Хочу рассказать вам об одном дне этого человека.
Общеизвестно, что он погиб в сталинском лагере, и, знаете, эту мысль я все время держал несколько в стороне от своего сознания: более чудовищного сочетания, чем Мандельштам и лагерь, и представить себе невозможно.
В лагере свирепствовал тиф, не хватало не только пищи, но и воды. Мандельштам потерял сознание возле нар, истощенный до последней степени, наверняка «опущенный» уголовниками за то, что воровал хлеб… Мне страшно об этом говорить, поэтому и не буду, да речь и не о том.

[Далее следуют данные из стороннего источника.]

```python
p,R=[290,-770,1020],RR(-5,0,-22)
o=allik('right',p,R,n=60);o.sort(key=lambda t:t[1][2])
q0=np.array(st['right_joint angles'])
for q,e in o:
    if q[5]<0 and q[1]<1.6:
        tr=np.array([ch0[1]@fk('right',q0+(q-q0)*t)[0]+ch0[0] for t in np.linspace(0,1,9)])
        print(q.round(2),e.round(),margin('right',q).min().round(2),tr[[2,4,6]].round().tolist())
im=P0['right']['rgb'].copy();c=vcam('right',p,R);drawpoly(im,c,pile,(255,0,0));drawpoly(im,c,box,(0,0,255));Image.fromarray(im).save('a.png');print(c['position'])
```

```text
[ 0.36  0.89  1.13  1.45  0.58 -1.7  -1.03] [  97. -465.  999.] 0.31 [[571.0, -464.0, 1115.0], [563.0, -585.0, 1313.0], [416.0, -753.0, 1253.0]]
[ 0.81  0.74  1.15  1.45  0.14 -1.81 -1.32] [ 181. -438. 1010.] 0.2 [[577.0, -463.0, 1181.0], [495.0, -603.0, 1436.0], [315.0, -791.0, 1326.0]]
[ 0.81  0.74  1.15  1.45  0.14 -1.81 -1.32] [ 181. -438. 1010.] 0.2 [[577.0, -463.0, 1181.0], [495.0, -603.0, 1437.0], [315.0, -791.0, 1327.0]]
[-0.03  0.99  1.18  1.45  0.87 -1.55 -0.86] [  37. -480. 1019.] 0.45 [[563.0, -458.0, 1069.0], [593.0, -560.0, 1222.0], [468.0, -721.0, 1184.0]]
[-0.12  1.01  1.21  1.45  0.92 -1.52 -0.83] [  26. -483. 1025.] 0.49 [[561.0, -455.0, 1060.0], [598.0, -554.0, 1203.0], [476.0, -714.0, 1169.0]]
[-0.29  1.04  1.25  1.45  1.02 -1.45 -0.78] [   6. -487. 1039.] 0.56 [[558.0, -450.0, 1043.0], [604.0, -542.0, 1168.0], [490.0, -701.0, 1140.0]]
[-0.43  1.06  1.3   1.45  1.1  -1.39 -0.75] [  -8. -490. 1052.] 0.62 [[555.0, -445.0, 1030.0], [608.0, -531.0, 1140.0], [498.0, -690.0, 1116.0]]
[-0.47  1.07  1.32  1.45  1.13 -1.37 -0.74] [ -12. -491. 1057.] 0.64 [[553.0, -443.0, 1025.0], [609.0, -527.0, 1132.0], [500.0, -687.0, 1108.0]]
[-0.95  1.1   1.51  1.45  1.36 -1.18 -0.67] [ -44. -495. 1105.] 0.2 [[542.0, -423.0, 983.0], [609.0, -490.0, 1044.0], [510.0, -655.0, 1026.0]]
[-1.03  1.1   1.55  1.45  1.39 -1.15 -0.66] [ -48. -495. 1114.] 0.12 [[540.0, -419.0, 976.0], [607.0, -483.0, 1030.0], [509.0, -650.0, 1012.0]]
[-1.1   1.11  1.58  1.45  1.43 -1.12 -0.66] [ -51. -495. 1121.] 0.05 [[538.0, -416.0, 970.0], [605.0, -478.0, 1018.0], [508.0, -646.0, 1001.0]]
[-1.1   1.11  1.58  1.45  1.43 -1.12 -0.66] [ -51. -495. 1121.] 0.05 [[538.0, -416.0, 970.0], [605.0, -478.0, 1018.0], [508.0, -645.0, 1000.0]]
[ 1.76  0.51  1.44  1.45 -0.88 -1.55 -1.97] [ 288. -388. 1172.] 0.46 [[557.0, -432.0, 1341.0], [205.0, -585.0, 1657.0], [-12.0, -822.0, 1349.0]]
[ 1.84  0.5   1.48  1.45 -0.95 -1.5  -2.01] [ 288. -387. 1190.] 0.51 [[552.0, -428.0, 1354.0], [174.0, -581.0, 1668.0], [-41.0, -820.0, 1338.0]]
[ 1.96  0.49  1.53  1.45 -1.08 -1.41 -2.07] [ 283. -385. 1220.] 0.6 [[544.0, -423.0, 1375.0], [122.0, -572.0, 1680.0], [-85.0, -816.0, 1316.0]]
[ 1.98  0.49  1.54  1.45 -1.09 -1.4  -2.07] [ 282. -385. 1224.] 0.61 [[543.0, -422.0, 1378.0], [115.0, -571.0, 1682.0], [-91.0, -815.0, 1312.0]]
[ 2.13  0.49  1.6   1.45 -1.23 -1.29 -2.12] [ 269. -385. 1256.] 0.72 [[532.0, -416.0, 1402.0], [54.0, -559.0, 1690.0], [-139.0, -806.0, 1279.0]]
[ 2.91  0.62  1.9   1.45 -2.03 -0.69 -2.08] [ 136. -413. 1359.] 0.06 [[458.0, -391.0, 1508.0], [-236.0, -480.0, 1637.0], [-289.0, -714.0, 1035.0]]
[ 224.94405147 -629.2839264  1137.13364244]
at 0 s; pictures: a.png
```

Мандельштама перевели в лагерную больницу, и он прожил там свой последний день.
Вы знаете, мне стало немного легче. Все-таки последнее, что увидел и услышал поэт, были не крики надзирателей, не издевательства сокамерников, а больничная тишина и светлые ткани. Ведь это даже в лагерной больнице наверняка было.
Конечно, дали попить. Оставили наконец одного.
Возможно, наоборот, это был ужас, что он не умер там сразу, где упал, и этот день был последним издевательством в его жизни, проведенный в осознании всей обреченности и безвыходности своего положения.
Но я думаю, что это был все-таки подарок.
Подарок человеку, который однажды, узнав, что у его отца не было теплых вещей, прямо на улице снял с себя единственный теплый свитер и попросил передать ему. Показания на следствии которого, в отличие от многих и многих, которых не возьмусь осуждать, были безупречны. Человеку, который говорил: «Зачем пишется юмористика, ведь и так все смешно!» Который однажды написал эти строчки: «…время вспахано плугом, и роза землею была. Розы тяжесть и нежность в двойные венки заплела…»
Подумайте, после лагерного ада — день в тишине. Белые простыни. Вместо охранников — врачи. И дали, конечно, ему дали попить.
Это был день как подарок, он воспринял его именно так. Иначе и быть не могло. Это же Мандельштам.
А в Симферополе выпал настоящий снег. Белый, пушистый даже слегка, почти как положено.